The fact that this legislation does not expressly make a distinction between an adult and a child is a regressive step. Notwithstanding the fact that children who are tried and convicted of an offence under this Bill will, as in most other cases affecting children, be dealt with in accordance with the child-focused provisions of the Children Act 2001, this element of the legislation is weak and not proofed vis-à-vis the Children Act 2001. Under section 247(1) of the Children Act 2001, a person is guilty of an offence if he or she procure a child, or allows a child in his or her care, to be in any street or public place for the purpose of begging. Section 247(3) provides that a person found guilty of an offence under this section is liable on summary conviction to a fine not exceeding €250, in the case of a first offence, or €500 for a second or subsequent offence.

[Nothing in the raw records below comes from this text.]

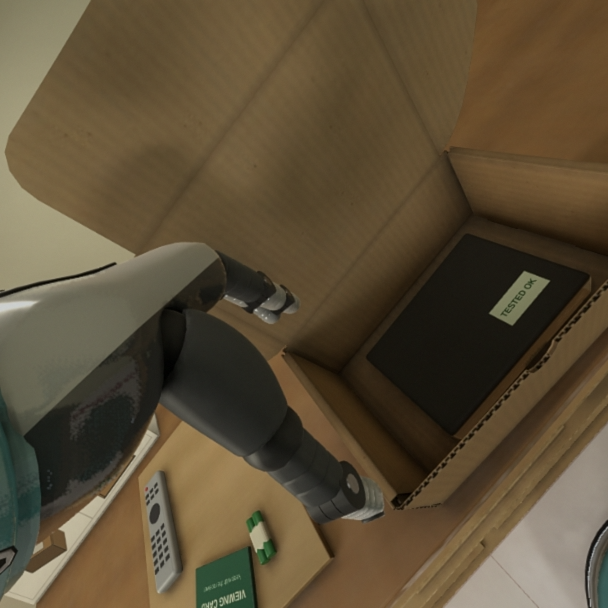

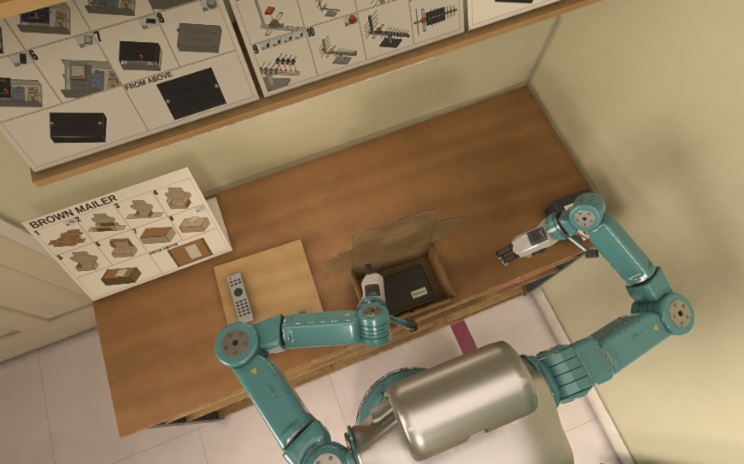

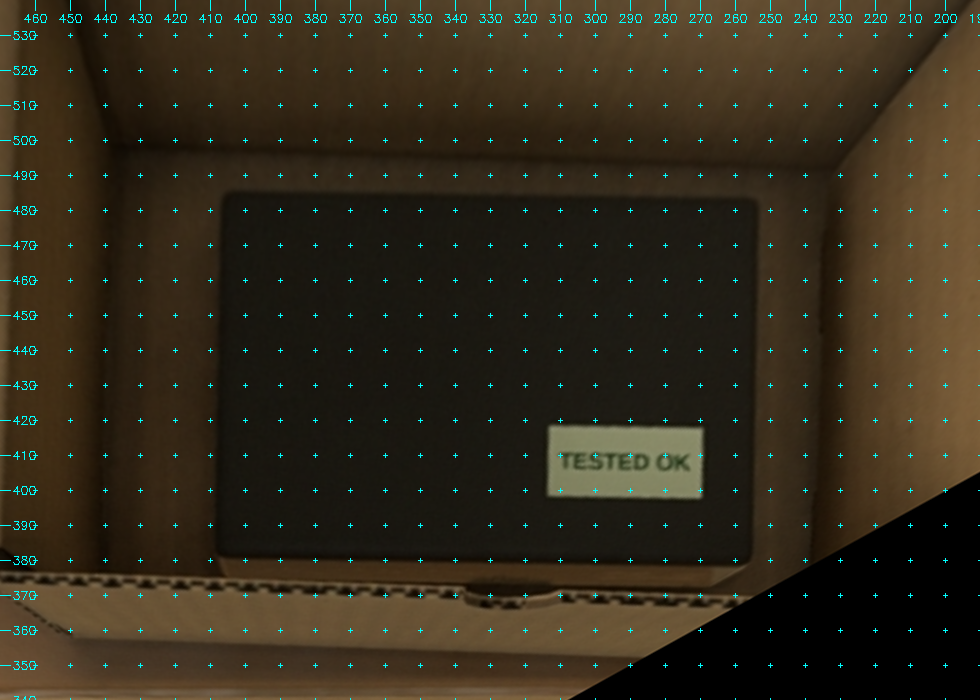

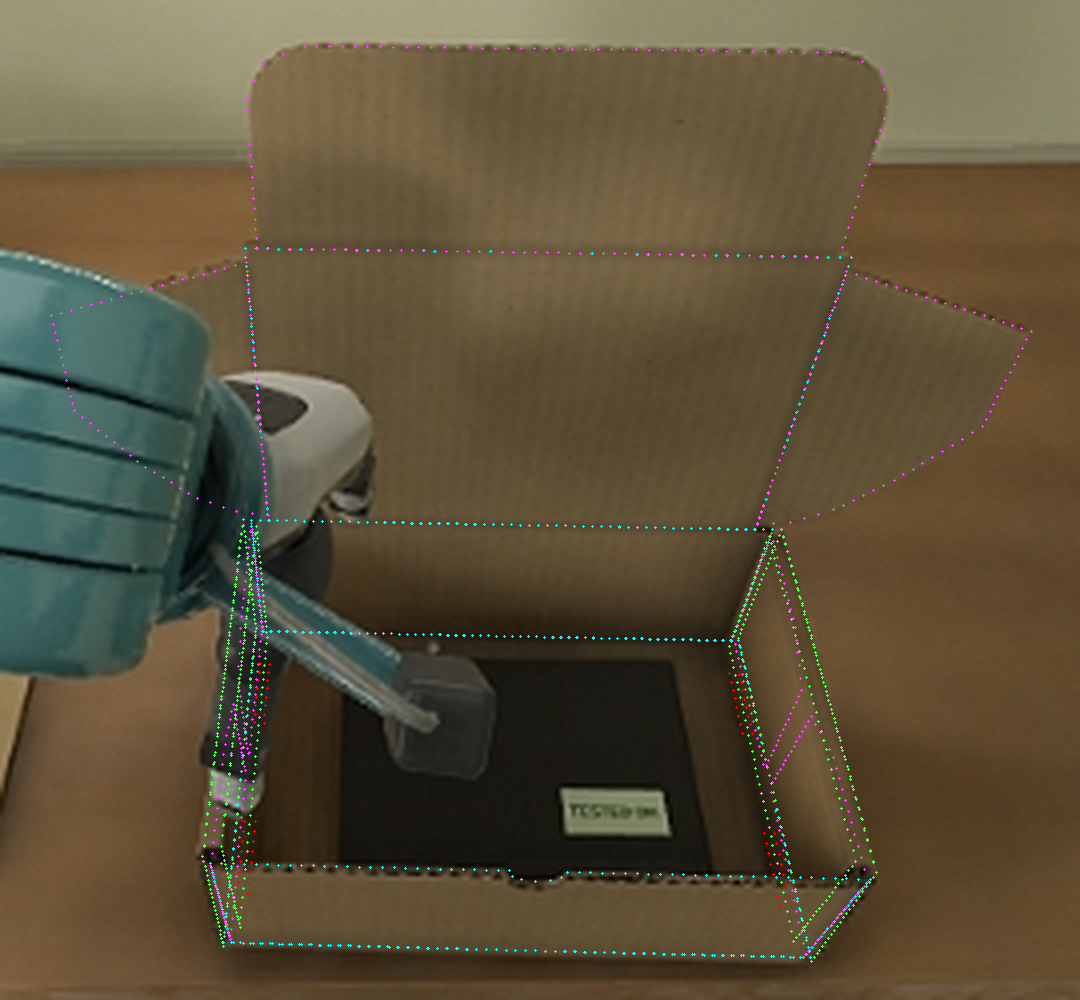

Interestingly, under the Bill the offence of begging offers the liability on summary conviction of a fine not exceeding €400 or imprisonment for a term not exceeding one month, or both. One can conclude from this that the child convicted of begging can be fined up to €400 and imprisoned for a month, while the parent or person directing the activity can be only fined up to €250. The Minister should amend the legislation to correct this anomaly.

Under section 4 it will also be an offence to fail to give one’s name and address, or to give false details on arrest for begging, with a separate fine of up to €200 for committing this specific offence of failing to give one’s details. It is difficult to see how workable this particular section of the legislation will be. By its nature, begging is carried out by homeless people who have fallen on hard times and are often living rough on the streets. It will be difficult for some homeless people to comply with this requirement, in that an address at which they reside will not apply. I cannot see any provision in the Bill as published to mitigate the fact that a homeless person has a reasonable excuse for not being able to give an address to the Garda.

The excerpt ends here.